Лев Толстой знаменит как жертва своего художественного таланта и гражданской совести. Было время, когда его страстная любовь к «чистому искусству» и ненависть к политике, подогреваемые в нем Фетом и Боткиным, достигли апогея. В 1858 году он пишет:
«Большинство публики начало думать, что задача всей литературы состоит только в обличении зла, в обсуждении и в исправлении его… что времена побасенок и стишков прошли безвозвратно, что приходит время, когда Пушкин забудется и не будет более перечитываться, что чистое искусство невозможно, что литература есть только орудие гражданского развития общества и т. п.
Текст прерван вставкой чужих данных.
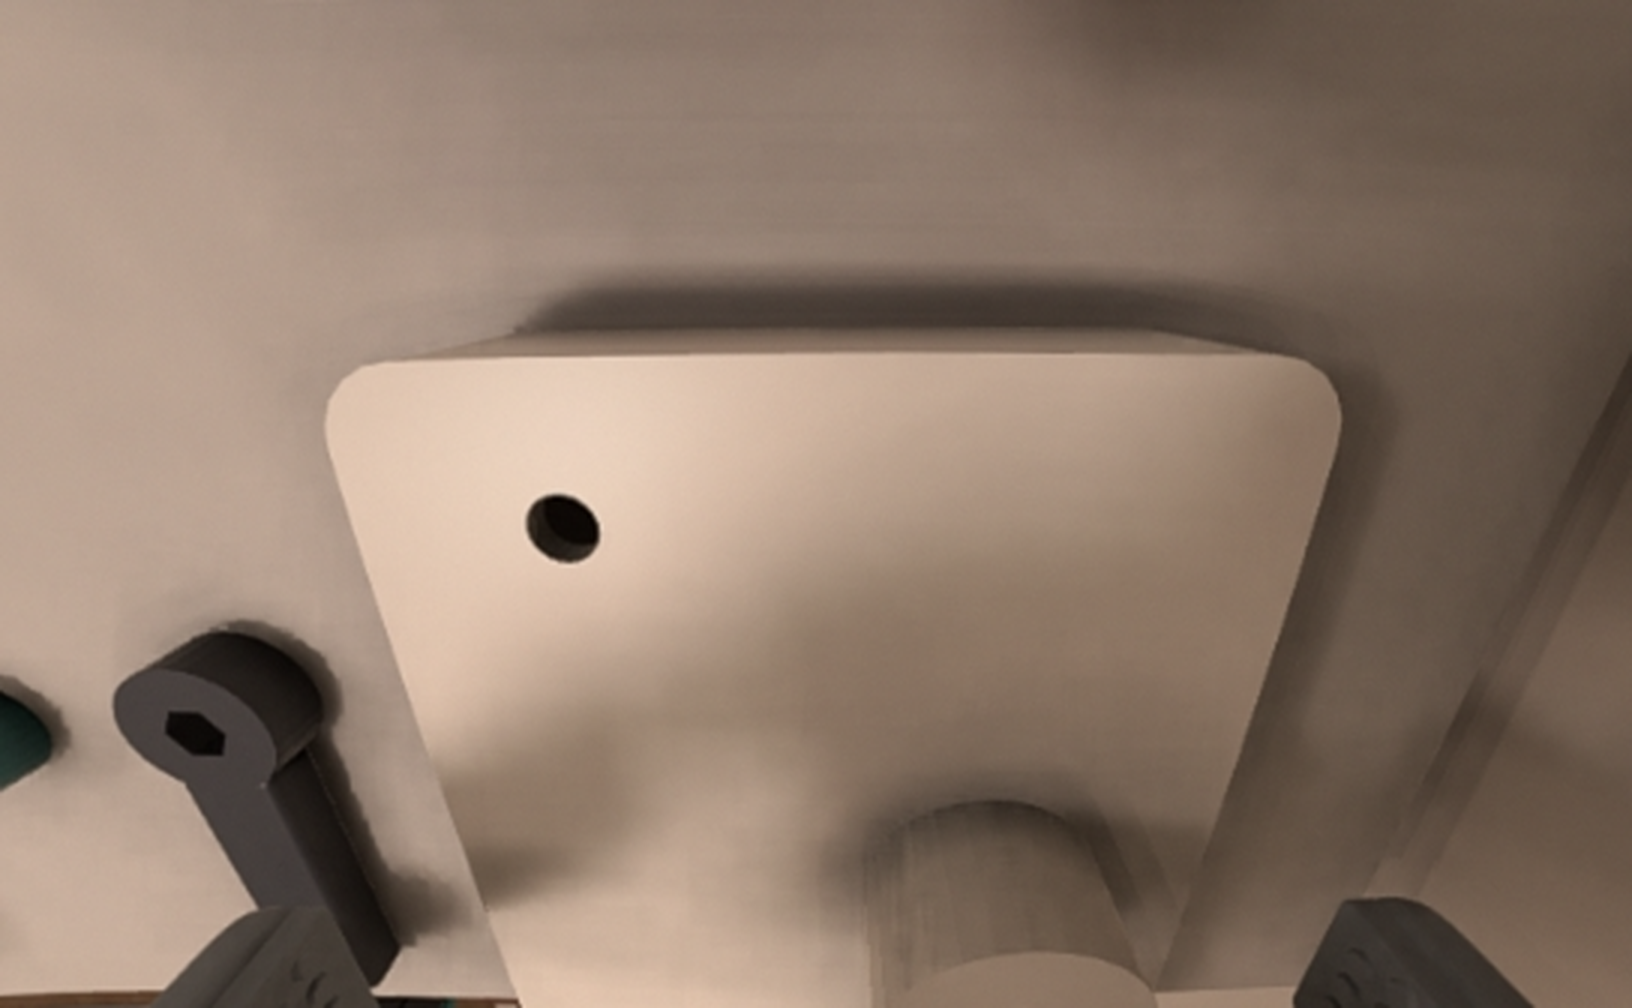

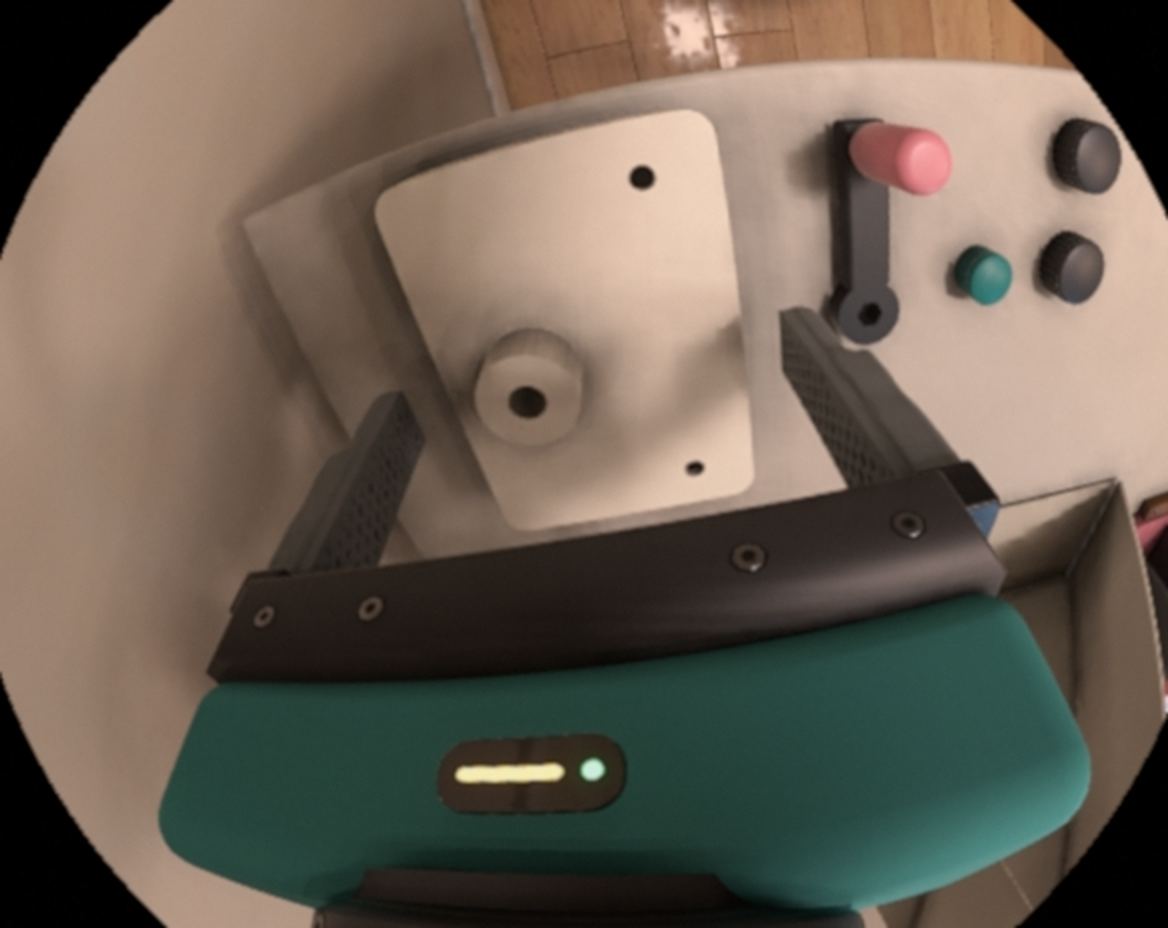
Правда, слышались в это время заглушенные политическим шумом голоса Фета, Тургенева, Островского… но общество знало, что оно делало, продолжало сочувствовать одной политической литературе и считать ее одну – литературой. Увлечение это было благородно, необходимо и даже временно справедливо. Для того, чтобы иметь силы сделать те огромные шаги вперед, которые сделало наше общество в последнее время, оно должно было быть односторонним, оно должно было увлекаться дальше цели, чтобы достигнуть ее, должно было одну эту цель видеть перед собой. И действительно, можно ли было думать о поэзии в то время, когда перед глазами в первый раз раскрывалась картина окружающего нас зла и представлялась возможность избавиться от него. Как думать о прекрасном, когда становилось больно! Не нам, пользующимся плодами этого увлечения, укорять за него… Но как ни благородно и ни благотворно было это одностороннее увлечение, оно не могло продолжаться, как и всякое увлечение. Литература народа есть полное, всестороннее сознание его, в котором одинаково должны отразиться как народная любовь к добру и правде, так и народное созерцание красоты в известную эпоху развития»[71].